Le vidéo club et le cinéma sont structurés sous forme d’association, le bar est une SCOP. Le bar a longtemps soutenu l’économie du lieu, dans une rue à l’importante vie nocturne mais plutôt dépourvue de bistrots. Mais ces dernières années les bars se sont multipliés dans le quartier et le lieu souffre de la concurrence.
Le Vidéodrome 2 fonctionne avec un budget de 160 000 €. Étant subventionné à hauteur de 70 000 €, l’équilibre n’est pas facile à atteindre. Le lieu prépare une restructuration pour faire face à la situation et a récemment lancé un appel à dons. La volonté de l’équipe est de conserver des prix bas, malgré la tendance du quartier à se gentrifier. Depuis 2019, sur la base d’une adhésion de 6 € par an, les billets sont à prix libre. La pratique est vertueuse : la moyenne des entrées s’élève à 3,50 €.
> Une programmation exigeante et éclectique
La programmation du Vidéodrome 2 est assurée pour un tiers par l’équipe. Elle reflète la volonté de montrer du cinéma de patrimoine et du cinéma militant. Elle fait la part belle aux festivals et valorise l’accessibilité de la salle dans une logique d’autonomie et de mutualisation.
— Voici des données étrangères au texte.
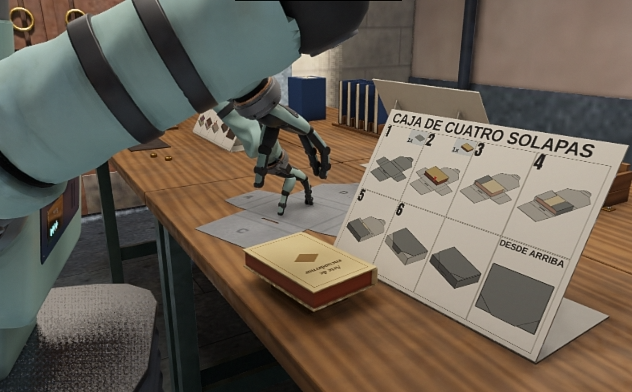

Le lieu défend ainsi une idée de l’amateurisme au sens noble du terme, et accorde autant de place que possible aux gestes de programmation libres. On y voit majoritairement des films, mais aussi des concerts, du « cinéma pour l’oreille » (séances d’écoute immersive en salle). Des ateliers sont proposés au jeune public : atelier de bruitage, atelier de programmation par exemple. Loin de l’idée de « bon goût », il s’agit de désacraliser le geste de programmation dans une logique de partage.
Les séances sont toujours accompagnées, que ce soit par le personnel du Vidéodrome ou par l’équipe du film projeté. Le format d’origine des films est le plus possible respecté : un film sur dix est projeté en argentique, 16 ou 35 mm. L’adhésion à la Fédération des cinéclubs de Méditerranée permet l’acquisition des droits de diffusion des films, du moins ceux qui sont abordables.
Le lieu fonctionne du mardi jusqu’au dimanche, avec un minimum d’une séance par jour (360 par an). Le taux de remplissage moyen est de 29 spectateur.ice.s par séance. L’été, le Vidéodrome 2 organise des projections en plein air gratuites sur le cours Julien.
Comme l’Univers, le Vidéodrome 2 fait partie du réseau Kino Climates, auquel appartiennent également le Nova de Bruxelles et le Spoutnik à Genève, autres salles alternatives. Le lieu a également tissé des liens avec le collectif né à la fermeture du cinéma la Clef à Paris.